My last thing I'll say about not competing anymore is I did start to worry to worry about getting hurt yeah i did start to worry about it because you can feel
little things after you get a little bit and like it's just you know that at that level you're gonna
for me when i get hurt is when i have to push for a heavy load like i don't get hurt when i'm doing
muscle-ups or pull-ups i still love to do those things and i i fight i try to find the same
challenge that ben's talking about in like attaining like being able to press the handstand or try to like do something cool that way but it's a little
more controlled i started to get worried that like you know i like for me for ben be able to walk up
and power clean almost power clean 350 today i was like like the amount of impact that i have to put
on myself to still to even do regionals man. Like, it's just, I got scared.

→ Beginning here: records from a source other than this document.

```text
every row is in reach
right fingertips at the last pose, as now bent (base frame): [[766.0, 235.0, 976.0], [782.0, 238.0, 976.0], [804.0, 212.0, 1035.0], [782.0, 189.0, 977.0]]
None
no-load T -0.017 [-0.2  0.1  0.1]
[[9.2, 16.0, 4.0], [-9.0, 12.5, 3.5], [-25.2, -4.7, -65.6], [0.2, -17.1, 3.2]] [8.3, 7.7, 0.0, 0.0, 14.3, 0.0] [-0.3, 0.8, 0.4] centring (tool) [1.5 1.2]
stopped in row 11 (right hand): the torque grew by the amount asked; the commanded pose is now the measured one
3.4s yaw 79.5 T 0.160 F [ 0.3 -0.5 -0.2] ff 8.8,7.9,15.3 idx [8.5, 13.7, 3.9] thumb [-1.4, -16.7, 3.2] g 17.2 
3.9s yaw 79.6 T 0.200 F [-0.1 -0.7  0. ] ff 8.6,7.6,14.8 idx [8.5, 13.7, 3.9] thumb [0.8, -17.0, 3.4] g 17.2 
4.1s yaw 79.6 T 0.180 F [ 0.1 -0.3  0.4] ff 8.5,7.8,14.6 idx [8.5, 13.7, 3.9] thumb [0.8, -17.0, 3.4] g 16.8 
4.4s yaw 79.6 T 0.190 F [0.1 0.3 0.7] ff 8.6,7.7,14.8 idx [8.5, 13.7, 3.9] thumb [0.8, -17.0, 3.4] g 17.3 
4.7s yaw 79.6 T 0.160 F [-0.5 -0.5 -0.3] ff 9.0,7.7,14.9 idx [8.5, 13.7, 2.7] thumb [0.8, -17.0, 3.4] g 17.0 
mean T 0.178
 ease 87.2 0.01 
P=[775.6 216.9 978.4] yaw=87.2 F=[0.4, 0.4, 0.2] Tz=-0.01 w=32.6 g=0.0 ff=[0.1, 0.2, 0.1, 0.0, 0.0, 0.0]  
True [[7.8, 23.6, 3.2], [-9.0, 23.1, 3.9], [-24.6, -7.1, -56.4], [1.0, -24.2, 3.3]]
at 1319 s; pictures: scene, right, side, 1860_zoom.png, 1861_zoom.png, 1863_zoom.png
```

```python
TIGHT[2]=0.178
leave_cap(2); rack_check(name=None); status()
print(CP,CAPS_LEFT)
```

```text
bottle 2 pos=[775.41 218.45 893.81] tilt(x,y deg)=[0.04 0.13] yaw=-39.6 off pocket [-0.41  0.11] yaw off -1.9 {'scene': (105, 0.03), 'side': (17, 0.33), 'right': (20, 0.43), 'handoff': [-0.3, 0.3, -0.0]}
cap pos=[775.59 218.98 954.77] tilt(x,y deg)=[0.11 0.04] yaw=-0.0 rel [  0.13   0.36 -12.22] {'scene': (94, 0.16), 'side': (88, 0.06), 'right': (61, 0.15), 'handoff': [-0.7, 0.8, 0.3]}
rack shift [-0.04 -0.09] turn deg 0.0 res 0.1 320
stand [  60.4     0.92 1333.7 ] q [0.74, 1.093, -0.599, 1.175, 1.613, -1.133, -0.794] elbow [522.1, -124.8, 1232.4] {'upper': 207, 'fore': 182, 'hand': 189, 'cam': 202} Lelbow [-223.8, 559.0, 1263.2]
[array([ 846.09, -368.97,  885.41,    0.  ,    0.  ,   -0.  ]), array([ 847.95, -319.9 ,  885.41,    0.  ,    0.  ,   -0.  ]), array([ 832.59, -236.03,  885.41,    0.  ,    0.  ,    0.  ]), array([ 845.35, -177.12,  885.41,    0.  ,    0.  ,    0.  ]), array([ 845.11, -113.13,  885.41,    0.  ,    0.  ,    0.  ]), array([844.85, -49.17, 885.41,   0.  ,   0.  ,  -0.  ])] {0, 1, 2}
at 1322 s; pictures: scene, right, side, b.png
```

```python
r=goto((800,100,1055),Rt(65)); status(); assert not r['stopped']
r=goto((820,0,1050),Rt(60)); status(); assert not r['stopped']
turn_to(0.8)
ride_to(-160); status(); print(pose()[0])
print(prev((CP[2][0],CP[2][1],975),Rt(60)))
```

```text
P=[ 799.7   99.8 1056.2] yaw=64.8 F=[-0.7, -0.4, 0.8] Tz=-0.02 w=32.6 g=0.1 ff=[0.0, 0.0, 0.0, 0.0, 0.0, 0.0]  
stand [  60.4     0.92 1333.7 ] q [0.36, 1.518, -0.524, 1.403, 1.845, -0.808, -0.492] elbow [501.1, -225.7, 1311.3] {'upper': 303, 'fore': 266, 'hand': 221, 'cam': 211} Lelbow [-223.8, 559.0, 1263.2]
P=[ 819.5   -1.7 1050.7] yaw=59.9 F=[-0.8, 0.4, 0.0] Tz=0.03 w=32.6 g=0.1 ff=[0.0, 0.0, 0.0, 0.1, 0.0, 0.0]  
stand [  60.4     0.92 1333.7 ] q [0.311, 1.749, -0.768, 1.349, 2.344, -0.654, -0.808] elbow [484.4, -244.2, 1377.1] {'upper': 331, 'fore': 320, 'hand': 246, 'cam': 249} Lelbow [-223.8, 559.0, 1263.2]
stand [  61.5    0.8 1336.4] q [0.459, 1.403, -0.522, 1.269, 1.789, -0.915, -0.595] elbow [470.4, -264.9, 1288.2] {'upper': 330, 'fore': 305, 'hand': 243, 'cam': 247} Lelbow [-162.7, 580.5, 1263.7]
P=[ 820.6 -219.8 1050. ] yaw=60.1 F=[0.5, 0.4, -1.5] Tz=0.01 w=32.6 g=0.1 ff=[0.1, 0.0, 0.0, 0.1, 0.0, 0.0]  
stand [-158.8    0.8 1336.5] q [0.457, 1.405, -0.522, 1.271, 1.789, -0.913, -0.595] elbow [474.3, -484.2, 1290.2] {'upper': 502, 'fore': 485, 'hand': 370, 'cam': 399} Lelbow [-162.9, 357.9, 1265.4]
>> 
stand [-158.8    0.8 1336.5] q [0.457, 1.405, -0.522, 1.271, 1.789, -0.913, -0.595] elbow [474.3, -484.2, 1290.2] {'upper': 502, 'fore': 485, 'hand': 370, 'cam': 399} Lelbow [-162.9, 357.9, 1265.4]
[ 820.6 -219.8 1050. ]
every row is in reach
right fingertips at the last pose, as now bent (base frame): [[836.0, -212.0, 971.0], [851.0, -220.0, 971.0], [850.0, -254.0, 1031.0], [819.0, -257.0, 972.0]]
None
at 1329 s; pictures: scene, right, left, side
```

You know, I got worried that I don't want something really bad to happen that's going
to impact me for the long term.
So as soon as I felt like it wasn't, you know, a drive, like...
The juice wasn't worth the squeeze.
It wasn't worth the squeeze.
Yeah, there you go.
I mean, do you guys have still something in the fitness realm that you want to accomplish
or is all that basically done at this point?
Benchmarks or?
Dude, honestly, I never wanted to win the games.
And everybody says they want to win the games.
I don't believe them.
Well, what's your new thing?
Like me, I want to snatch 315 and clean and jerk 405.
Still?
I still want to.
I want to get there.
Yeah, I want to get there.
I'll be 37 on July 25th.
Hopefully, whatever my wife plans
for my birthday allows for me to have a couple hours ago, the gym, and I can do both those
things on my 37th birthday to be literally the best I've ever been at those things. Right. For
me, does that mean I'm really good? Turns out in the space, if you can do those things, that's
still a really respectable number. So it's cool. But if I was still at 280 or
whatever, I would still have
something. It just happens to be those things
are kind of cool numbers. I don't know.
I just like adventurous stuff.
I'll be down for a photo
on top of any mountain. There you go.
Or, I don't know. I just want
paragliding. Is there a certain mountain that
you want the picture?
I think the top of Denali is pretty sweet.
I'm doing...
There you go.
That's your 315-405.
I'm doing Mount Rainier as soon as the snow melts.
That's a couple days.
It has a very similar view to the top of Denali.
I haven't done it yet, but...
Have you done Whitney?
I've done Whitney a few times.
Whitney's really good.
It's got a good view at the top.
Wow.
I don't have anything like that that I can think of.
I think more for me is like I've been
very motivated this last
year
to like grow
our business on the gym side
of things. I've been getting competitive with the numbers.
Oh yeah, that's cool. I've been telling Ben
we've had this really great reporting software.
Wadhopper is like we transferred to them last
year and they've been awesome.
And I can see every dollar that's coming in, every dollar that's where it's coming from.
And it's like a game.
I'm like, oh, my God, look how much people are buying sweatshirts this month or whatever.
Yeah, yeah, yeah.
It's cool.
And so that's been kind of motivating.
That's been kind of a file.
I feel like I'm getting competitive the same way I would get competitive in school
where, like, you turn in, like, a report card.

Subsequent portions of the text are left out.